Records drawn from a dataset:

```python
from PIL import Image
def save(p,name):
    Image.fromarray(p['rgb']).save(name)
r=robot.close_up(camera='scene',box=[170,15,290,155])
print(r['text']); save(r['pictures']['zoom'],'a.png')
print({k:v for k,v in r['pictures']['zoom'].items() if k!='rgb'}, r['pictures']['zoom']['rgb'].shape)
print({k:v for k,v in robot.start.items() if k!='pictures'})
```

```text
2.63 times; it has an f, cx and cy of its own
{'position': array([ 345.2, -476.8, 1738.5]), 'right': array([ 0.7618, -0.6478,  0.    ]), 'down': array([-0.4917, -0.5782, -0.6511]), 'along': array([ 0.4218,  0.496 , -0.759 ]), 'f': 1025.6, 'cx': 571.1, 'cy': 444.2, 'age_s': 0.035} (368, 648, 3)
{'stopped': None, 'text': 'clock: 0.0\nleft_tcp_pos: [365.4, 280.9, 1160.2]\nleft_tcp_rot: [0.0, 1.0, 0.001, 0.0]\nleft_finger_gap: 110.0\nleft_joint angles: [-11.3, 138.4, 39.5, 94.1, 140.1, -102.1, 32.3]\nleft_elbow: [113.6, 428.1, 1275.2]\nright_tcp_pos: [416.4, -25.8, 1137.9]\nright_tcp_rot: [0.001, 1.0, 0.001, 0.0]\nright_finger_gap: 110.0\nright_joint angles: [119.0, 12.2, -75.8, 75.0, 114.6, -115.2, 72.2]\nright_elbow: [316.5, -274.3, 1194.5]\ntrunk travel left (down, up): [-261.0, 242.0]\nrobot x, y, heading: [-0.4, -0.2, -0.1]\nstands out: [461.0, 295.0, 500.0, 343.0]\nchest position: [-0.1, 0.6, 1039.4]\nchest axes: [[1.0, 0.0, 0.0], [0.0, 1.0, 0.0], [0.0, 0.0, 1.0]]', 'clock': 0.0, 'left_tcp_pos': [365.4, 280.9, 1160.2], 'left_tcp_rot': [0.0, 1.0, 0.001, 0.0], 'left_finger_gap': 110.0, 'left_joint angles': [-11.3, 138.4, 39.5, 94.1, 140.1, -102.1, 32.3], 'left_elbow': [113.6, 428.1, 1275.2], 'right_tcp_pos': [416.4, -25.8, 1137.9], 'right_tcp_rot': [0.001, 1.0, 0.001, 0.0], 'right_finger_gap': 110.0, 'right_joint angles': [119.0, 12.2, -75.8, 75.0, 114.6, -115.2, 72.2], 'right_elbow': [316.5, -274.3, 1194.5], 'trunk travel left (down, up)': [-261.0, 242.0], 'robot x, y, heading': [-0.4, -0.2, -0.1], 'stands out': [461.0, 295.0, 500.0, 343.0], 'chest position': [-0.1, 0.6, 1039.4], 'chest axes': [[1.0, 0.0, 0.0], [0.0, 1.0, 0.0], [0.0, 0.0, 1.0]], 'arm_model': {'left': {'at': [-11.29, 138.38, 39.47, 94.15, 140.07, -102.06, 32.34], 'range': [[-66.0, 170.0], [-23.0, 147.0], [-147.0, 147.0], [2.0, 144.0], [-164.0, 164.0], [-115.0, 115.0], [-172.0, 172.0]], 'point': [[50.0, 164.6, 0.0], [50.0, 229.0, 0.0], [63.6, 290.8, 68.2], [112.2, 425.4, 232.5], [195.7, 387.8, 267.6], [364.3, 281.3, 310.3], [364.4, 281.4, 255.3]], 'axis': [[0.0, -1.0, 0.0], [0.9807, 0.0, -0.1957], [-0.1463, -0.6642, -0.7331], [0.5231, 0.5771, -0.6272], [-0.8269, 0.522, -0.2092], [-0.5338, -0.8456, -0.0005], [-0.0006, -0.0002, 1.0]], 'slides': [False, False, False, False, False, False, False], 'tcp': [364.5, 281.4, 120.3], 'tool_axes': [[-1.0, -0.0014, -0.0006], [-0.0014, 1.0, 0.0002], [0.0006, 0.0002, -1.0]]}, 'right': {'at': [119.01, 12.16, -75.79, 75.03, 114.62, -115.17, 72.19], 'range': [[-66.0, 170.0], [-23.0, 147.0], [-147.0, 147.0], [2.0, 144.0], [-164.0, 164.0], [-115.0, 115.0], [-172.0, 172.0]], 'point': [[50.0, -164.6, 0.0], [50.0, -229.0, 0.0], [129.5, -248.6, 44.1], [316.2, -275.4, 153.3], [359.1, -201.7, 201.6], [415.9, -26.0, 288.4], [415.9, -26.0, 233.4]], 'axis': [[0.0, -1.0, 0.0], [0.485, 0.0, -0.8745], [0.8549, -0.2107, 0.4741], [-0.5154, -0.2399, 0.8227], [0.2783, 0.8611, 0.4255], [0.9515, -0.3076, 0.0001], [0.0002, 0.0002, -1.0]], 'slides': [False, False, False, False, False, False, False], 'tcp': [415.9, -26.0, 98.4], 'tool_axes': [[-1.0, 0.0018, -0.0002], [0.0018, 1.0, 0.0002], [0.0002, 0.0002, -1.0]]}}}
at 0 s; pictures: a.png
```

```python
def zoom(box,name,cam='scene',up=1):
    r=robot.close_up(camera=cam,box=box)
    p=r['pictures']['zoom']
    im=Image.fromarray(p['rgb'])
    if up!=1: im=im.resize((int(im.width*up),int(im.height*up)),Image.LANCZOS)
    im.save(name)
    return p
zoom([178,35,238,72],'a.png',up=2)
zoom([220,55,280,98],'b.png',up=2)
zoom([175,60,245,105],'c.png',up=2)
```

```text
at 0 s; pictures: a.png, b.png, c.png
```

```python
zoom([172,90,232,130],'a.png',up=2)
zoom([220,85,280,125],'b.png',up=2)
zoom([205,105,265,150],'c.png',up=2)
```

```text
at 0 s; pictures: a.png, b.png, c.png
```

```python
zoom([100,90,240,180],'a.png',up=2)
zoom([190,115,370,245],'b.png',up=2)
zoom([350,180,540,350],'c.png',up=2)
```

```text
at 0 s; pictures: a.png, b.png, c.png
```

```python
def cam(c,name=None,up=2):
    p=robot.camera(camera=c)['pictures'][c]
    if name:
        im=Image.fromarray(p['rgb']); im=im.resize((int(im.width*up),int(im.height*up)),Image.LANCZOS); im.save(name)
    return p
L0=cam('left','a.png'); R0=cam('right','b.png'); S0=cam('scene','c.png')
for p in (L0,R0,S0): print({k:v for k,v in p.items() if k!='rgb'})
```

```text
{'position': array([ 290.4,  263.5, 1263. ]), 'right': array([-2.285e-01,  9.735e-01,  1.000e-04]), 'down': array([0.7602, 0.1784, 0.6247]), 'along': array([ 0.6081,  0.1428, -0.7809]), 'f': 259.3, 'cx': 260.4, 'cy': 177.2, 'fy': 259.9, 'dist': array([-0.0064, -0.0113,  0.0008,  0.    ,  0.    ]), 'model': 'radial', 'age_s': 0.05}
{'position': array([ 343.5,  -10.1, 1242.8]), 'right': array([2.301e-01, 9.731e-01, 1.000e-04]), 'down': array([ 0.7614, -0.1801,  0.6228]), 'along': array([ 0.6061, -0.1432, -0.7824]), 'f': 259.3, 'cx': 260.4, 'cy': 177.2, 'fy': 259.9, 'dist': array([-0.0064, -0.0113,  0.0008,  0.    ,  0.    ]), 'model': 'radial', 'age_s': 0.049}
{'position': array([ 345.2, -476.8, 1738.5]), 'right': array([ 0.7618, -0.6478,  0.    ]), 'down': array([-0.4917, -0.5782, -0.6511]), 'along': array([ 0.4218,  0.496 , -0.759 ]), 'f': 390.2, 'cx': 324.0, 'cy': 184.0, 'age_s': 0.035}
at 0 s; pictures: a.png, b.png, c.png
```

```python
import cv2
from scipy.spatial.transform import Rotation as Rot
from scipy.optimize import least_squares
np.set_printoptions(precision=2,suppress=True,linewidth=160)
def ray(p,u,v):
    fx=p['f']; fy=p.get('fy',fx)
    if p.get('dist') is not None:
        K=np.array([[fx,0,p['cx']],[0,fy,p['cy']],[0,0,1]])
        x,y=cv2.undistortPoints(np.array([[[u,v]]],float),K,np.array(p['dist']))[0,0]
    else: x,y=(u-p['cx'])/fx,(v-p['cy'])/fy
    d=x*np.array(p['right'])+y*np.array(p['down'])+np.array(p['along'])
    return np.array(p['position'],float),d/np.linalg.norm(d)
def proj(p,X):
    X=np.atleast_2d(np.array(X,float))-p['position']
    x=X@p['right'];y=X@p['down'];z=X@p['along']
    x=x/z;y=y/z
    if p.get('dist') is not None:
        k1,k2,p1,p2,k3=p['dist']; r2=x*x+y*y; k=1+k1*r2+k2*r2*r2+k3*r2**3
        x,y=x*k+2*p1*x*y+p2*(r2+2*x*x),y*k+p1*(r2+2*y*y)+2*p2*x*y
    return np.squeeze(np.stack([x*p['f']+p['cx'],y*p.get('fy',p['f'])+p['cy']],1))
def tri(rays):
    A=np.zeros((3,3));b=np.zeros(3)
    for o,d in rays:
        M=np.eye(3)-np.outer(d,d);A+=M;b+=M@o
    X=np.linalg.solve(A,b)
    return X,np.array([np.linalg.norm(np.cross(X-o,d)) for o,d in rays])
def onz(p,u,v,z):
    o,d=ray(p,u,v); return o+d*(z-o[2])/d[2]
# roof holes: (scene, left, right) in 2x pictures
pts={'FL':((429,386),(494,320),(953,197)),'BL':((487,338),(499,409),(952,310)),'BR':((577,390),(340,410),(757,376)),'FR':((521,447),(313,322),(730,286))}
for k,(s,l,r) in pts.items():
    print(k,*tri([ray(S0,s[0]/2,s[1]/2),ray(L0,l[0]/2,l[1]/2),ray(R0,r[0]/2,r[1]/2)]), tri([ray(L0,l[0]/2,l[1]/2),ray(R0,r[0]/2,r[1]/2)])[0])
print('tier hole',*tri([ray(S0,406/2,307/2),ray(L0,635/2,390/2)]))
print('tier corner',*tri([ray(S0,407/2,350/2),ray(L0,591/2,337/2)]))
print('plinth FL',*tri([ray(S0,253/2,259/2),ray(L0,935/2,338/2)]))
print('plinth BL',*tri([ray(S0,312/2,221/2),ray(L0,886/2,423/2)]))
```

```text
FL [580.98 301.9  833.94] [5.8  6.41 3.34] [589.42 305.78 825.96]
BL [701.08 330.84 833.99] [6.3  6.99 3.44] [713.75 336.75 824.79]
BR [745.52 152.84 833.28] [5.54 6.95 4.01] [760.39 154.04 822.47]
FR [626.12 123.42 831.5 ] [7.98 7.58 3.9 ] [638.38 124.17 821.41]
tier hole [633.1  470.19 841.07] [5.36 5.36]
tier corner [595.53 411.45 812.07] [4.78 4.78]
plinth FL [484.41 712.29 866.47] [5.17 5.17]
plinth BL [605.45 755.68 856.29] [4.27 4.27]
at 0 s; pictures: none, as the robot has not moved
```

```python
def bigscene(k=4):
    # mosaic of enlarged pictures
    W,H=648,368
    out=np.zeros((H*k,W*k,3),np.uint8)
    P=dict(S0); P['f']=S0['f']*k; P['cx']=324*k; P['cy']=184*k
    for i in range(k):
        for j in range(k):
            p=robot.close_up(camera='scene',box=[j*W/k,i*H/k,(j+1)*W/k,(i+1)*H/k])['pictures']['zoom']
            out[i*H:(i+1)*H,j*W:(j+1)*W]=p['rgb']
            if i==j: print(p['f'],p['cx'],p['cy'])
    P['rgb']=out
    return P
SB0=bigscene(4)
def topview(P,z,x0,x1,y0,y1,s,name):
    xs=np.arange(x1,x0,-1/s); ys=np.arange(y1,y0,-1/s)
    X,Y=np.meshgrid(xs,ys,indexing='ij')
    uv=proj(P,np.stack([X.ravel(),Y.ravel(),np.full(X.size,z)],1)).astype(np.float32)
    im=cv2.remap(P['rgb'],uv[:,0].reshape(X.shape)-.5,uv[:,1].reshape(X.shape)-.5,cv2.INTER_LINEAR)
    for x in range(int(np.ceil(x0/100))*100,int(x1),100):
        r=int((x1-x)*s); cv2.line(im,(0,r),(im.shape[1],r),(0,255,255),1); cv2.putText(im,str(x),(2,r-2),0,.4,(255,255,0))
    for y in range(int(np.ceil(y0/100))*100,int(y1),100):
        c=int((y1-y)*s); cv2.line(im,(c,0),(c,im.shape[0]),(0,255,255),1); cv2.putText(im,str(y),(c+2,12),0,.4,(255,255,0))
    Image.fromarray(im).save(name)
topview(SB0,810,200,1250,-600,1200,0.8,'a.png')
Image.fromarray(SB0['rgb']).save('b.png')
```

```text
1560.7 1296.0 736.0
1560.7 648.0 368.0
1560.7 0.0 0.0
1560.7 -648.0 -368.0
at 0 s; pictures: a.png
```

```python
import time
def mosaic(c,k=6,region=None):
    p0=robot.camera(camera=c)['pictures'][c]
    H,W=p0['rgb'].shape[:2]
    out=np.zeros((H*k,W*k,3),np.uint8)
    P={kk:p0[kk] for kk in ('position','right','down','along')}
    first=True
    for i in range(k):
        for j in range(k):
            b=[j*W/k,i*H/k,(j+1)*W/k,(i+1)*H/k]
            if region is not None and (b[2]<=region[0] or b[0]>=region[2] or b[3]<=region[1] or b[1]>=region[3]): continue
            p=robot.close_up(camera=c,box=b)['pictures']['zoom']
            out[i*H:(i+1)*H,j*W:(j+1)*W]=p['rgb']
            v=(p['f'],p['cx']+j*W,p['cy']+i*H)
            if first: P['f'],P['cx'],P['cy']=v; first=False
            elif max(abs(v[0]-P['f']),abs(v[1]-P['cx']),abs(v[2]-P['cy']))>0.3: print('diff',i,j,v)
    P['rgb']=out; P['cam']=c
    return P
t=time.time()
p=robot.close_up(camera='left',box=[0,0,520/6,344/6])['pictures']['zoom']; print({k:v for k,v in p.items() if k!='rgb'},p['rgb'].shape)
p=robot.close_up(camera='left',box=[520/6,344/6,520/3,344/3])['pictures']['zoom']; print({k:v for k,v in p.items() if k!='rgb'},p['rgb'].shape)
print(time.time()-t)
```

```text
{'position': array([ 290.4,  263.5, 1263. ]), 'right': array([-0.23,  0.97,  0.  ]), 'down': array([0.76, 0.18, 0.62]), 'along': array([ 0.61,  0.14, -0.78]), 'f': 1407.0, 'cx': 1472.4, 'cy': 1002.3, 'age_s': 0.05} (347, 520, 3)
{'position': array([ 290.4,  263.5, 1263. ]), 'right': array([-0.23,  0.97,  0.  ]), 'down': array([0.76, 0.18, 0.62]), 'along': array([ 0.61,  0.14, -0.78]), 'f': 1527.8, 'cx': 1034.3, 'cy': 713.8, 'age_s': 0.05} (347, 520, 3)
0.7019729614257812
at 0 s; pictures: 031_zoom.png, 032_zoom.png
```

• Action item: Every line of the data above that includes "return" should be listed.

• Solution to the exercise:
    return p
    return p
    return np.array(p['position'],float),d/np.linalg.norm(d)
    return np.squeeze(np.stack([x*p['f']+p['cx'],y*p.get('fy',p['f'])+p['cy']],1))
    return X,np.array([np.linalg.norm(np.cross(X-o,d)) for o,d in rays])
    o,d=ray(p,u,v); return o+d*(z-o[2])/d[2]
    return P
    return P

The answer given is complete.